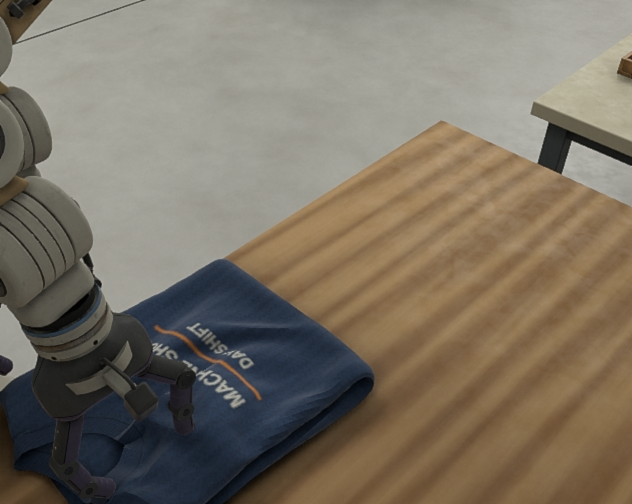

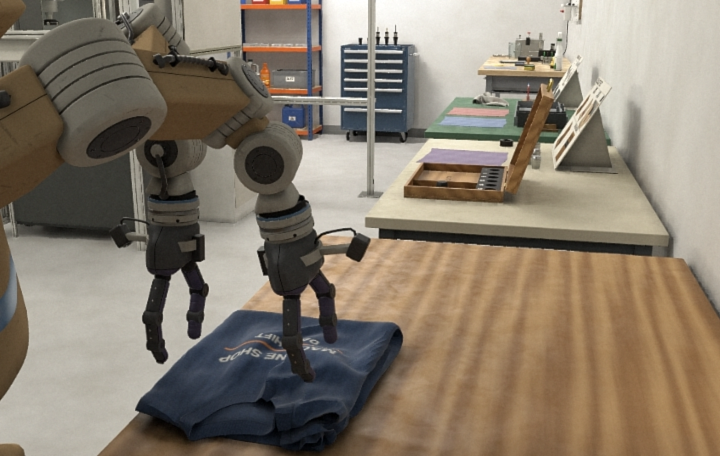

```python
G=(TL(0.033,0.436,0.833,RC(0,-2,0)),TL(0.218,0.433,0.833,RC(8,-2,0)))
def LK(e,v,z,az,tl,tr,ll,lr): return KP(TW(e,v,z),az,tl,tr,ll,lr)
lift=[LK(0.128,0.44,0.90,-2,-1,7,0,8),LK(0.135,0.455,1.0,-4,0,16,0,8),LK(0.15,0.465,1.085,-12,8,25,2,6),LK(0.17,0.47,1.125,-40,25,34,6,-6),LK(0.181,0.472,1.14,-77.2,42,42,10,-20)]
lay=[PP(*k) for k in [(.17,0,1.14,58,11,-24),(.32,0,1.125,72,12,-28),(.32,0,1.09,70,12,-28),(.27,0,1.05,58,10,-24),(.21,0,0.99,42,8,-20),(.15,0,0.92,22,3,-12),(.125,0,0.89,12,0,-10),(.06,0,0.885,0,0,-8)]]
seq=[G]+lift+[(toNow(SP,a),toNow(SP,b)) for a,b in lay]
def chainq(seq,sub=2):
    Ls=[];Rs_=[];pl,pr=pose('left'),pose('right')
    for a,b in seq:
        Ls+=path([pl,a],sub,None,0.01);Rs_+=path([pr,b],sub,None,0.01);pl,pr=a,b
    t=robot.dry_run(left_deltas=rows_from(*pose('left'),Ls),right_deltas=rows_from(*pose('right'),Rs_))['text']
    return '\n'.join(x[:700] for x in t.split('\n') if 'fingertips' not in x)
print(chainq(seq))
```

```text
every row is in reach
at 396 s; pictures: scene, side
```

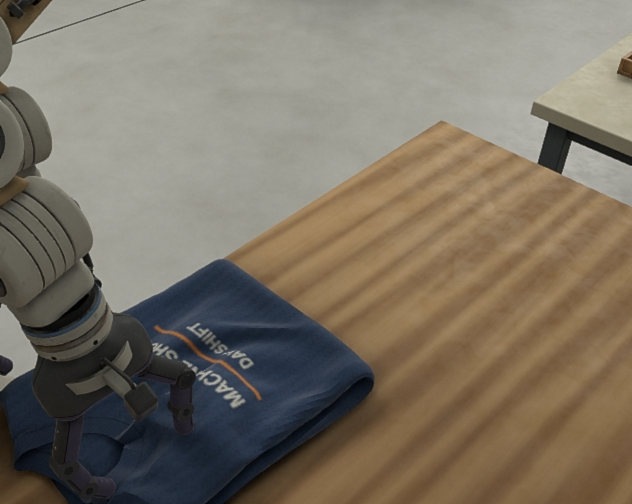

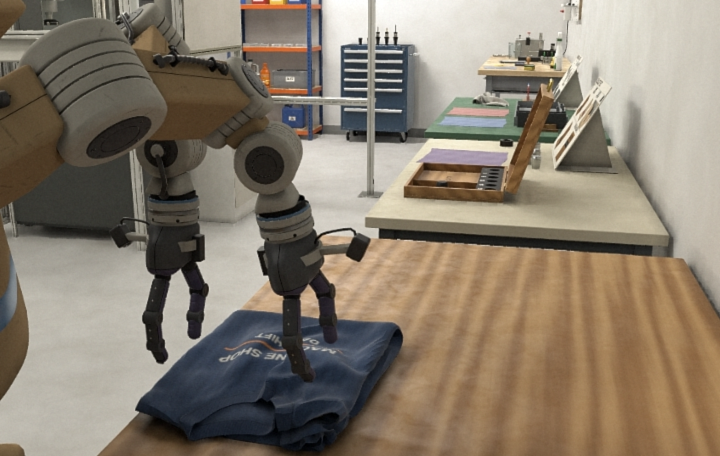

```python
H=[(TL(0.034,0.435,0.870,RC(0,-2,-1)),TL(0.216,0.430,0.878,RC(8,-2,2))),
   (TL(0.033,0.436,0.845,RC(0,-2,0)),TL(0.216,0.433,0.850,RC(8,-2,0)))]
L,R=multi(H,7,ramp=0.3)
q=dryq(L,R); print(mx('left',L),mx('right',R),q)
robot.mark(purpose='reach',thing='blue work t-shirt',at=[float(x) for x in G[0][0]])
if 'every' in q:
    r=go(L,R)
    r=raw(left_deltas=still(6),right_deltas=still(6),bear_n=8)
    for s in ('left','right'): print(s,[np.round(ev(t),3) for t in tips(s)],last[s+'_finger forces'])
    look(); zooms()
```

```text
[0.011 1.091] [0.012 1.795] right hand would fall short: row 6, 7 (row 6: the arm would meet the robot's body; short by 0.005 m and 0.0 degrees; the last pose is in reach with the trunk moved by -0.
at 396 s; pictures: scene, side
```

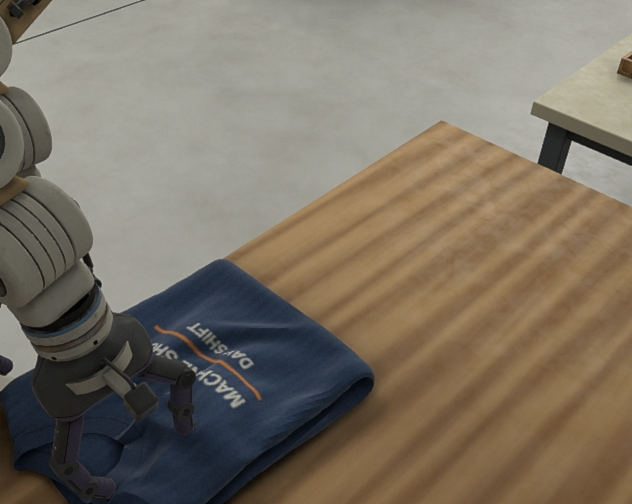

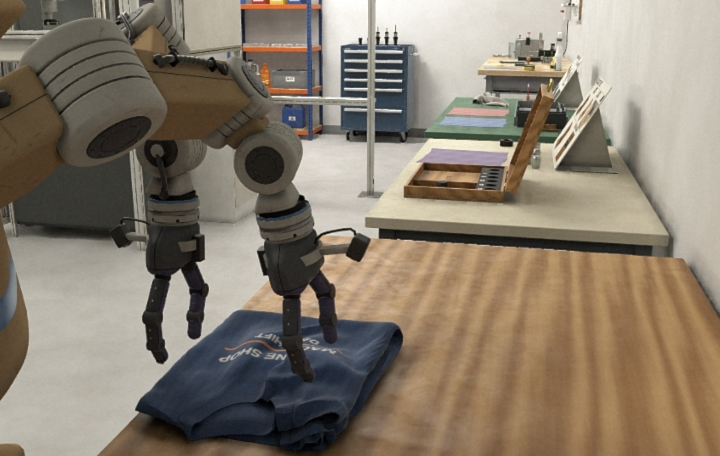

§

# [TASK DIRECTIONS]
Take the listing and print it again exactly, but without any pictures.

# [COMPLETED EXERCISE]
```python
G=(TL(0.033,0.436,0.833,RC(0,-2,0)),TL(0.218,0.433,0.833,RC(8,-2,0)))
def LK(e,v,z,az,tl,tr,ll,lr): return KP(TW(e,v,z),az,tl,tr,ll,lr)
lift=[LK(0.128,0.44,0.90,-2,-1,7,0,8),LK(0.135,0.455,1.0,-4,0,16,0,8),LK(0.15,0.465,1.085,-12,8,25,2,6),LK(0.17,0.47,1.125,-40,25,34,6,-6),LK(0.181,0.472,1.14,-77.2,42,42,10,-20)]
lay=[PP(*k) for k in [(.17,0,1.14,58,11,-24),(.32,0,1.125,72,12,-28),(.32,0,1.09,70,12,-28),(.27,0,1.05,58,10,-24),(.21,0,0.99,42,8,-20),(.15,0,0.92,22,3,-12),(.125,0,0.89,12,0,-10),(.06,0,0.885,0,0,-8)]]
seq=[G]+lift+[(toNow(SP,a),toNow(SP,b)) for a,b in lay]
def chainq(seq,sub=2):
    Ls=[];Rs_=[];pl,pr=pose('left'),pose('right')
    for a,b in seq:
        Ls+=path([pl,a],sub,None,0.01);Rs_+=path([pr,b],sub,None,0.01);pl,pr=a,b
    t=robot.dry_run(left_deltas=rows_from(*pose('left'),Ls),right_deltas=rows_from(*pose('right'),Rs_))['text']
    return '\n'.join(x[:700] for x in t.split('\n') if 'fingertips' not in x)
print(chainq(seq))
```

```text
every row is in reach
at 396 s; pictures: scene, side
```



```python
H=[(TL(0.034,0.435,0.870,RC(0,-2,-1)),TL(0.216,0.430,0.878,RC(8,-2,2))),
   (TL(0.033,0.436,0.845,RC(0,-2,0)),TL(0.216,0.433,0.850,RC(8,-2,0)))]
L,R=multi(H,7,ramp=0.3)
q=dryq(L,R); print(mx('left',L),mx('right',R),q)
robot.mark(purpose='reach',thing='blue work t-shirt',at=[float(x) for x in G[0][0]])
if 'every' in q:
    r=go(L,R)
    r=raw(left_deltas=still(6),right_deltas=still(6),bear_n=8)
    for s in ('left','right'): print(s,[np.round(ev(t),3) for t in tips(s)],last[s+'_finger forces'])
    look(); zooms()
```

```text
[0.011 1.091] [0.012 1.795] right hand would fall short: row 6, 7 (row 6: the arm would meet the robot's body; short by 0.005 m and 0.0 degrees; the last pose is in reach with the trunk moved by -0.
at 396 s; pictures: scene, side
```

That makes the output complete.